Daniel Ek Talks Public Listing

On the morning of the day his company goes public — the big day that he has long insisted isn’t that big compared with “the day after, and the following day and all those days to come” — Spotify cofounder and CEO Daniel Ek looked forward and back in an appearance on “CBS This Morning.”
“While this is obviously a big day and I’m really proud of my employees, I really just feel like we’re in the early days, not celebrating the end days like so many other companies are doing,” he said. “We’re now a decade into that journey. And I really just feel like we’re in the second inning.”
Most of what he discussed on the show were topics and statements he’s said multiple times before, including in a public letter he posted on the company’s website Monday — particularly looking back at the inspiration that led him to found the company in 2006.
“For me, as someone growing up in a working-class suburb in Stockholm, I couldn’t afford all the music,” he recalled. “So back in ’98, ’99, I was really thinking about how I could get all the music and do it in a legal way while at the same time compensating the artist.”

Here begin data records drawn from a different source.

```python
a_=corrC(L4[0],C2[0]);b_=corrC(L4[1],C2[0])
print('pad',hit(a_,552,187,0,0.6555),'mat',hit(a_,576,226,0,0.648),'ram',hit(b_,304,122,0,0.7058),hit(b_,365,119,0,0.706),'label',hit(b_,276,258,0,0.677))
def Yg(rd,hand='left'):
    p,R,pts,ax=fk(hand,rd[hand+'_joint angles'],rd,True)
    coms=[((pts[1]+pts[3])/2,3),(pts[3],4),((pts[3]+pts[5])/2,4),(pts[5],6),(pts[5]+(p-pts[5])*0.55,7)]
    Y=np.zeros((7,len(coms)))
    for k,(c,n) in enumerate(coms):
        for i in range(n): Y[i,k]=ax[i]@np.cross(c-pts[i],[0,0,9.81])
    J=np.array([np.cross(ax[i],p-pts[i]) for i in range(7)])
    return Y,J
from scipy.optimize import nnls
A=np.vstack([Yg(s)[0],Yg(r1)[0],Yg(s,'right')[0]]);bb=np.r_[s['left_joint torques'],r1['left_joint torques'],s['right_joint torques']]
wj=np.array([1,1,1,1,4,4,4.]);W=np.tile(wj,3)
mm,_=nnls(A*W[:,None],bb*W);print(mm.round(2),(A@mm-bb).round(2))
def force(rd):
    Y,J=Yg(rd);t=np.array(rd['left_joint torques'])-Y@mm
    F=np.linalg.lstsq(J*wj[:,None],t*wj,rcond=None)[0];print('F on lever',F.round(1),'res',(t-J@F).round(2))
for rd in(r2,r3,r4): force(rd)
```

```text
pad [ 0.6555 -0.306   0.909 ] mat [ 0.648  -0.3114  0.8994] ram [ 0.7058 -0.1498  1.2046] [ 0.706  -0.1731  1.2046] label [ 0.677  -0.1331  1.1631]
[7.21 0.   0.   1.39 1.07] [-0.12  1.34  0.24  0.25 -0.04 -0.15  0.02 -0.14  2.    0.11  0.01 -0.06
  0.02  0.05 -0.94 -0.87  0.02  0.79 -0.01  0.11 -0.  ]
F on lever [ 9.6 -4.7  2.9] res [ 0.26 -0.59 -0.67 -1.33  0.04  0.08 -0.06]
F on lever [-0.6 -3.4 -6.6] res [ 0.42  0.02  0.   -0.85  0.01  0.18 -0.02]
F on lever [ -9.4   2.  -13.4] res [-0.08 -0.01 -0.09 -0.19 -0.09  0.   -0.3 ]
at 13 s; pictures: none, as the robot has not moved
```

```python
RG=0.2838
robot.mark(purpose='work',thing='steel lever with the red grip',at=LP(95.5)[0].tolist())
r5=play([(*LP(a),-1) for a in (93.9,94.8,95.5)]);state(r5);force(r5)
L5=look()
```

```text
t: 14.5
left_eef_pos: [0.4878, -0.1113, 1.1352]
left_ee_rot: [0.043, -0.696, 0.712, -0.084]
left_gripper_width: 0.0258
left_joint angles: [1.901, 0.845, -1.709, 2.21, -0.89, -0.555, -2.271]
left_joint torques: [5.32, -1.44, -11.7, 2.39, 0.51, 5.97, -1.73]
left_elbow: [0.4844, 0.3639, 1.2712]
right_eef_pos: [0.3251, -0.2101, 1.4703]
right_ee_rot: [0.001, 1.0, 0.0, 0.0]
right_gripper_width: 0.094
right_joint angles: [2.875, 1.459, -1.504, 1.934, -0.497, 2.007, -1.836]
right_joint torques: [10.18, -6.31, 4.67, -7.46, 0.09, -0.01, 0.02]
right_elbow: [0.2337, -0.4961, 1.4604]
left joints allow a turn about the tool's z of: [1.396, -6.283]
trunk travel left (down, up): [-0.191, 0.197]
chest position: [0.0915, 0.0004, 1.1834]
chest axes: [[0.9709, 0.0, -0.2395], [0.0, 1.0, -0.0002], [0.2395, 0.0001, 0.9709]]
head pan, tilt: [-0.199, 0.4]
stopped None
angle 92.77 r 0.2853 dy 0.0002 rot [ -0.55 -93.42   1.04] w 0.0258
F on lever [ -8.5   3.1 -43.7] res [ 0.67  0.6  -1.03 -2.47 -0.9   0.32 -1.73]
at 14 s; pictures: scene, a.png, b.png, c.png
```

However, he did speak at length about the company’s challenges from Taylor Swift, who removed her music from Spotify and other streaming services in 2014 over what she felt were unfair royalty rates — a decision she reversed last year.

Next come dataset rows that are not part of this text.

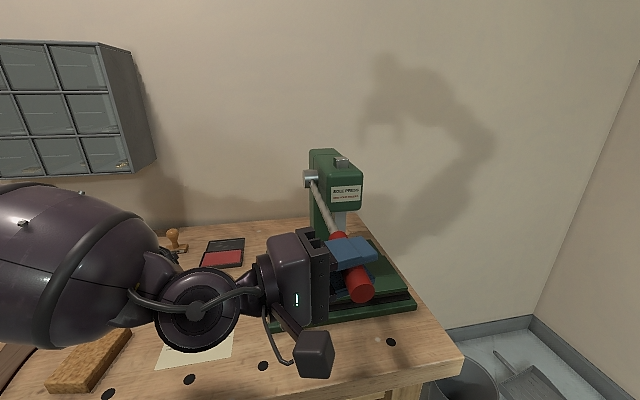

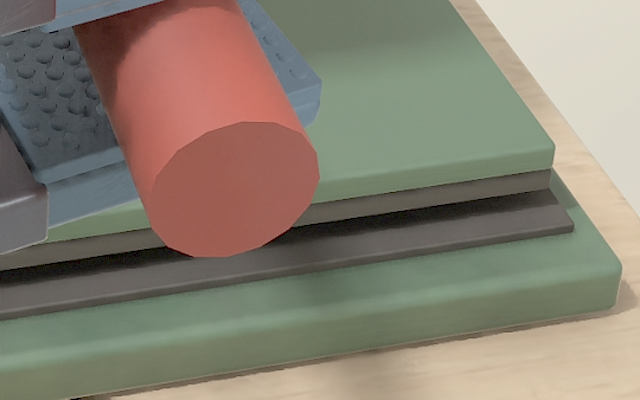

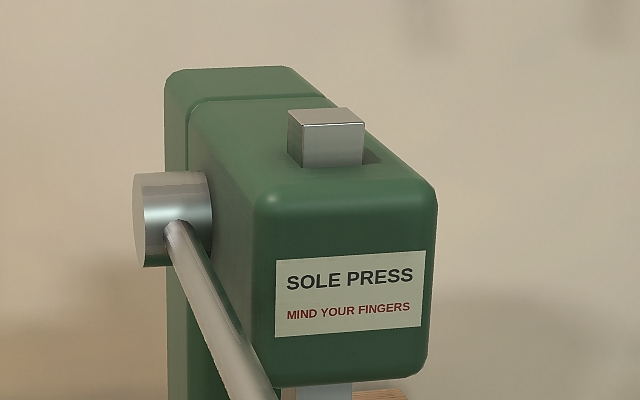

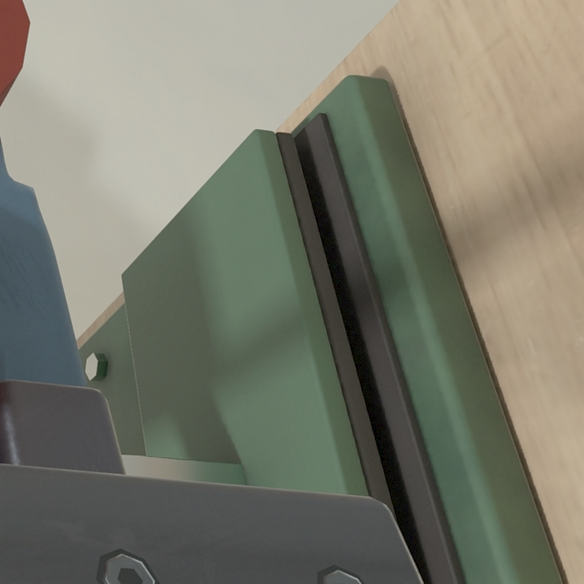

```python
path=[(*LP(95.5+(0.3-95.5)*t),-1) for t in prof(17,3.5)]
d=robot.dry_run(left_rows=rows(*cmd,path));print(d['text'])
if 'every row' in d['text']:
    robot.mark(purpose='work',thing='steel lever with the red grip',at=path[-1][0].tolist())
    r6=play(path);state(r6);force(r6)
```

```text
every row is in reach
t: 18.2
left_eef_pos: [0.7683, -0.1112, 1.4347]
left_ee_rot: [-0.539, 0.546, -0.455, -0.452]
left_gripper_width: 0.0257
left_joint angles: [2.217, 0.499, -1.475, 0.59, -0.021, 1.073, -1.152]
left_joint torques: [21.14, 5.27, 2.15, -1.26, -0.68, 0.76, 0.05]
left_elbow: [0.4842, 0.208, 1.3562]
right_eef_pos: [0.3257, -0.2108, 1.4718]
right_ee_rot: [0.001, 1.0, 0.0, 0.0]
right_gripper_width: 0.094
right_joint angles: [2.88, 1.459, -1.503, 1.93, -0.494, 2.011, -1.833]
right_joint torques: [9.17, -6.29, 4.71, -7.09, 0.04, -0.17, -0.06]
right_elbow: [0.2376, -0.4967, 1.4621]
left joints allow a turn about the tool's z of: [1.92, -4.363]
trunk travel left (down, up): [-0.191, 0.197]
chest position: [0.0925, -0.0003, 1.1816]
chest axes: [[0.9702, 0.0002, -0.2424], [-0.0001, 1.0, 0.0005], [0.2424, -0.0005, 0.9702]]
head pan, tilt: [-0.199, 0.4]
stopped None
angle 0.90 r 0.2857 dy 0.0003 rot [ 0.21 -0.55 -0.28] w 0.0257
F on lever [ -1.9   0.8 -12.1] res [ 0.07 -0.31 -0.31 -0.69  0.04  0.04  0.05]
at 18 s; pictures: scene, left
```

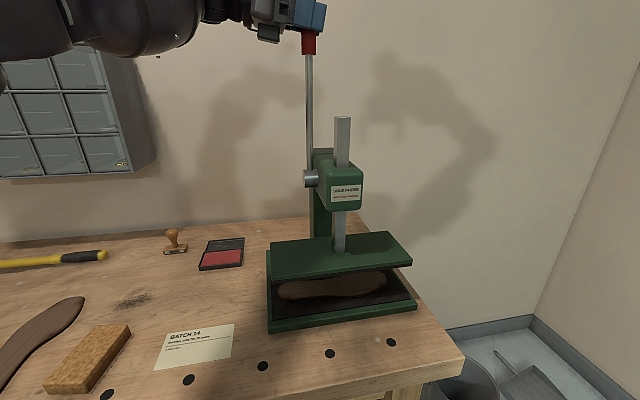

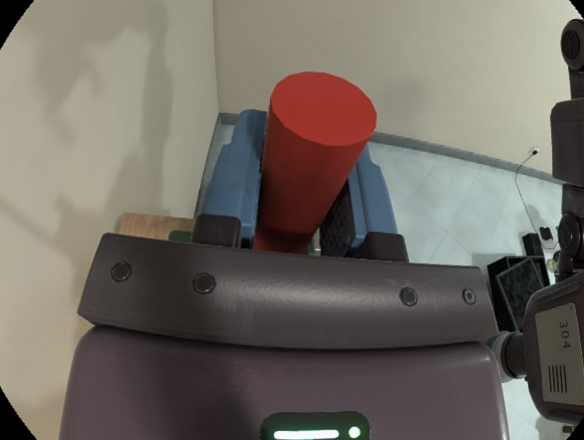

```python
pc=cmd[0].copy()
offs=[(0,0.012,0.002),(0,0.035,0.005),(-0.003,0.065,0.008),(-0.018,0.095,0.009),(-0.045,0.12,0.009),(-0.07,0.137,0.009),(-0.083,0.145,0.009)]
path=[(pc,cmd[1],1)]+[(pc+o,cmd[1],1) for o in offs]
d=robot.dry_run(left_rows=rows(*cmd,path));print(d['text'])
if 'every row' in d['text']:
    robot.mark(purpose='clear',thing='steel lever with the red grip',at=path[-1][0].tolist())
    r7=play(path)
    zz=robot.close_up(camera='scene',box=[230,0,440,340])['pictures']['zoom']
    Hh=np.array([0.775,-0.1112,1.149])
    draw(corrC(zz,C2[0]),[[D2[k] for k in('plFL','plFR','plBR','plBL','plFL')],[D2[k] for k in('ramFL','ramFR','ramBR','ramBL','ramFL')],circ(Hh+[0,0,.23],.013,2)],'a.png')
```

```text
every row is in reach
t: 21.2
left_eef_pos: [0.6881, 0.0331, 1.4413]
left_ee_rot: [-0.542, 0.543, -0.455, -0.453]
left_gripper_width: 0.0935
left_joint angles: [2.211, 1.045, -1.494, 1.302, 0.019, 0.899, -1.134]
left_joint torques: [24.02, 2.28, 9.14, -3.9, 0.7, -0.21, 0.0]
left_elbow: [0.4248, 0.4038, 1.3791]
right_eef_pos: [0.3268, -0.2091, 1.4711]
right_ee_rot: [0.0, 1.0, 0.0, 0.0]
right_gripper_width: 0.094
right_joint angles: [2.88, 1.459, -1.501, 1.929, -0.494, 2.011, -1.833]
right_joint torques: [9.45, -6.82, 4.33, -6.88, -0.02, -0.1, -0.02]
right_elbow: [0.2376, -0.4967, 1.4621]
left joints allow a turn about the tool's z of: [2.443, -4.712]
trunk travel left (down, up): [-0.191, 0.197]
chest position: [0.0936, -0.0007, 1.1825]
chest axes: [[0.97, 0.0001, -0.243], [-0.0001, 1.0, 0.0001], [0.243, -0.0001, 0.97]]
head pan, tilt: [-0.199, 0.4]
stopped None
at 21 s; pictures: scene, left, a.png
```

“For me, first off, I should have done a much better job communicating this, so I take full ownership for doing that,” Ek said. “I went to Nashville many, many times and talked to her team. Spent more time directly explaining the model and why streaming mattered. And the great news is I think she saw how streaming was growing. I think she saw the fans were asking for it. So eventually when the new album came up, she came to Stockholm and spent some time with our team there figuring out a way that made sense for her.”
The streaming giant isn’t using the traditional IPO process for its public offering, but instead a rarely-used process called a direct listing that comes without underwriters. This also means that the company won’t have a share opening price. Instead, it offered some guidance in its filing Wednesday based on private share sales, which have ranged between $90.00 and $132.50 per share this year.

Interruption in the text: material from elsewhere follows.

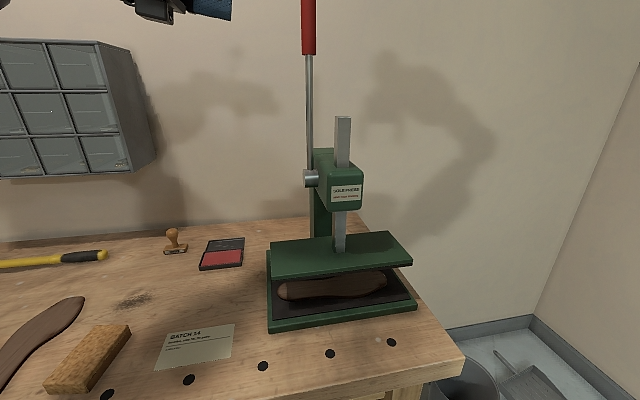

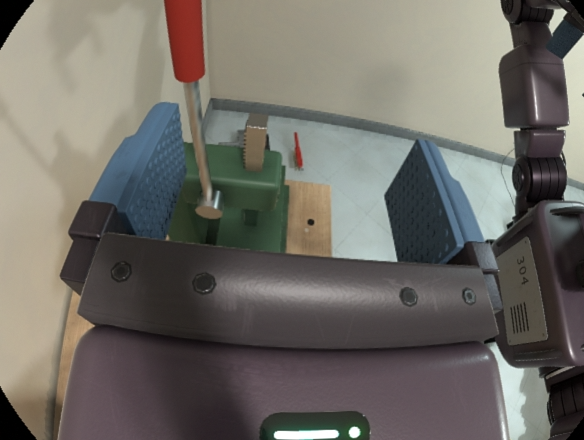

Based on these metrics and the number of outstanding shares, Spotify could be worth as much as $23.44 billion. However, Spotify warned that private share sales disclosed last month “may have little or no relation to the opening public price of our ordinary shares on the NYSE or the subsequent trading price of our ordinary shares on the NYSE.”
As part of its SEC filing, Spotify revealed Wednesday that it had 159 million monthly active users and 71 million paying premium subscribers at the end of December. The company generated close to $5 billion in revenue in 2017 (€4,090 million), compared to $3.6 billion in 2016. Operating losses for 2017 were $461.2 million, compared to around $425 million in 2016.